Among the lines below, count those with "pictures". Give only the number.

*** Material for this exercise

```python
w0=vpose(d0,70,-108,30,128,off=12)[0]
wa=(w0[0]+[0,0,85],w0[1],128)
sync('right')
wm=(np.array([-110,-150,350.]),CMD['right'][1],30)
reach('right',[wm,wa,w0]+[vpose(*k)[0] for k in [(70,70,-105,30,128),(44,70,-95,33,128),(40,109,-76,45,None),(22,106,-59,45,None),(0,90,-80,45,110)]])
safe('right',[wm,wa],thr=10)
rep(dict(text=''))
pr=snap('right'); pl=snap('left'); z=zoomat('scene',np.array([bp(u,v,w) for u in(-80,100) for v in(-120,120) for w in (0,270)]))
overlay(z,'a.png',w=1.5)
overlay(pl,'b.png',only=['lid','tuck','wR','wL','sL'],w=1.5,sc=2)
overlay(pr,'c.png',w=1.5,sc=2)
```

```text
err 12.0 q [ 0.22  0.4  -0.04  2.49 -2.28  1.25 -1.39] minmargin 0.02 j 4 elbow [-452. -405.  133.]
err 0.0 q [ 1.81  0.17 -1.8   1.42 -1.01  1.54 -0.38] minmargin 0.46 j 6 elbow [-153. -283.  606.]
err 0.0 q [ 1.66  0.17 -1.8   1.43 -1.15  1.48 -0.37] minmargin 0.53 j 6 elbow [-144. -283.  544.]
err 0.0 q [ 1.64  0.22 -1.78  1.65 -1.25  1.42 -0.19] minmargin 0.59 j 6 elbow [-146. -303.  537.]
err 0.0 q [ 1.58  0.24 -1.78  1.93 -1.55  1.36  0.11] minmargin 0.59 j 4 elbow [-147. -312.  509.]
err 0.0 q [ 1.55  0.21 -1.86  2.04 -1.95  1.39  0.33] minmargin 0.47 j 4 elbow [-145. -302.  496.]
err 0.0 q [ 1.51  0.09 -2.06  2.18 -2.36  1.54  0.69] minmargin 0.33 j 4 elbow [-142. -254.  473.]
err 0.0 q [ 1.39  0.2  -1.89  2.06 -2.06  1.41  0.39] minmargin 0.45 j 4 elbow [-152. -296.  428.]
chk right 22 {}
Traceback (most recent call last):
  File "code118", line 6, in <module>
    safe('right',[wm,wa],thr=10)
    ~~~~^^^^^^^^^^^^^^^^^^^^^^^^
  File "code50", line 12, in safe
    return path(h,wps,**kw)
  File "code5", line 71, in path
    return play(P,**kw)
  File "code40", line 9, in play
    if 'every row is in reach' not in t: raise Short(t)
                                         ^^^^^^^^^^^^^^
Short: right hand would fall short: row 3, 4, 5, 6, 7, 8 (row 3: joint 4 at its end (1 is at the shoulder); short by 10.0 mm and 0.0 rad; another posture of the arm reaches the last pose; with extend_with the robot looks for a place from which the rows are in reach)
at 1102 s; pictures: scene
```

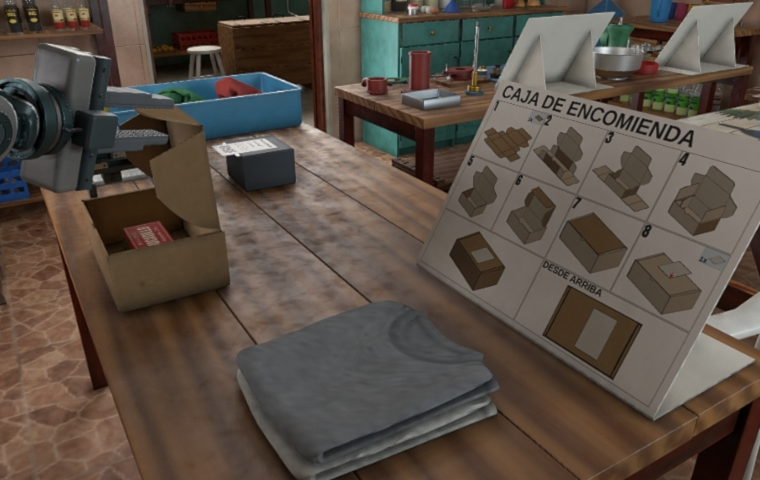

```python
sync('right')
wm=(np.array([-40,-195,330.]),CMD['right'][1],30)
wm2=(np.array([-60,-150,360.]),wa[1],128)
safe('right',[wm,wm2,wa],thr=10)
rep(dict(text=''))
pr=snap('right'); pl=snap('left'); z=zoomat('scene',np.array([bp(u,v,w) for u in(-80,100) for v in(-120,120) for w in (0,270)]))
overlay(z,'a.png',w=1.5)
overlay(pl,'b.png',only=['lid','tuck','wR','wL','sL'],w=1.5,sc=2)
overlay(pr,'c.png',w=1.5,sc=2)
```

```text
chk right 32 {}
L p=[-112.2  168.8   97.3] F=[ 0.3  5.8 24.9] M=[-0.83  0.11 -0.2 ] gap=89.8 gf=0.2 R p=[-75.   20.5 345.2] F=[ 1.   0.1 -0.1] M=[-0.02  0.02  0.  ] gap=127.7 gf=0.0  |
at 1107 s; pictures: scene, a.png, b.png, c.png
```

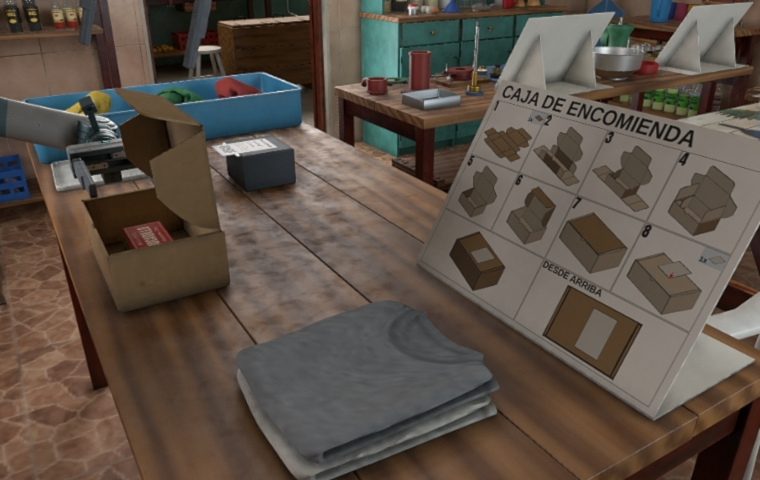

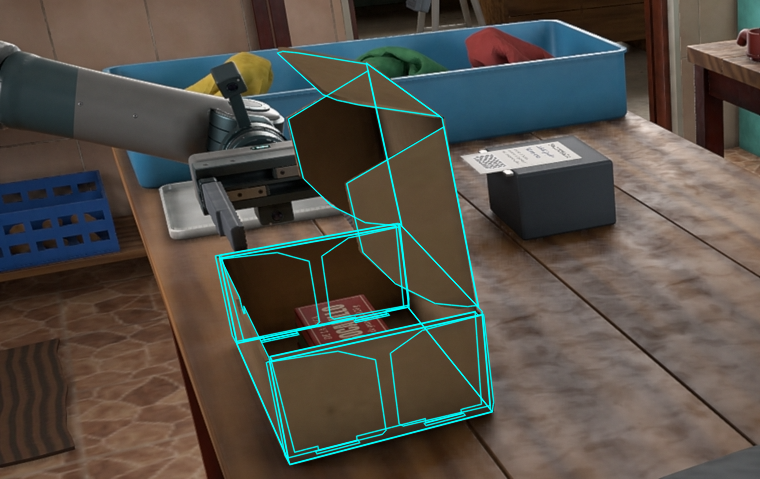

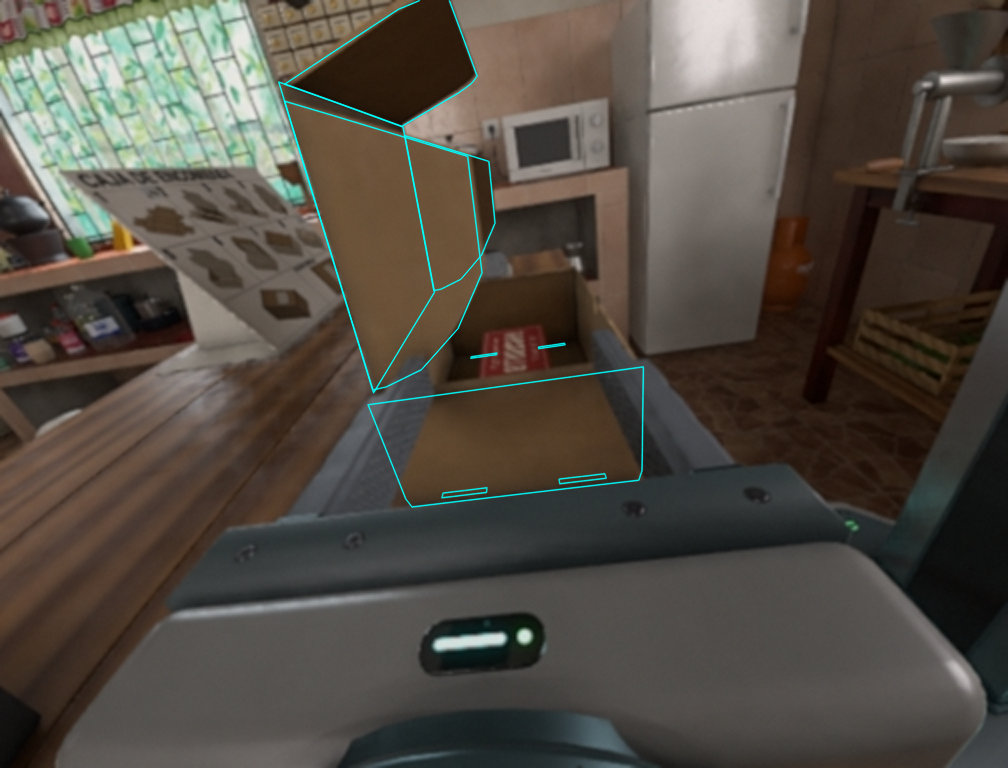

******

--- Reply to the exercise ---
2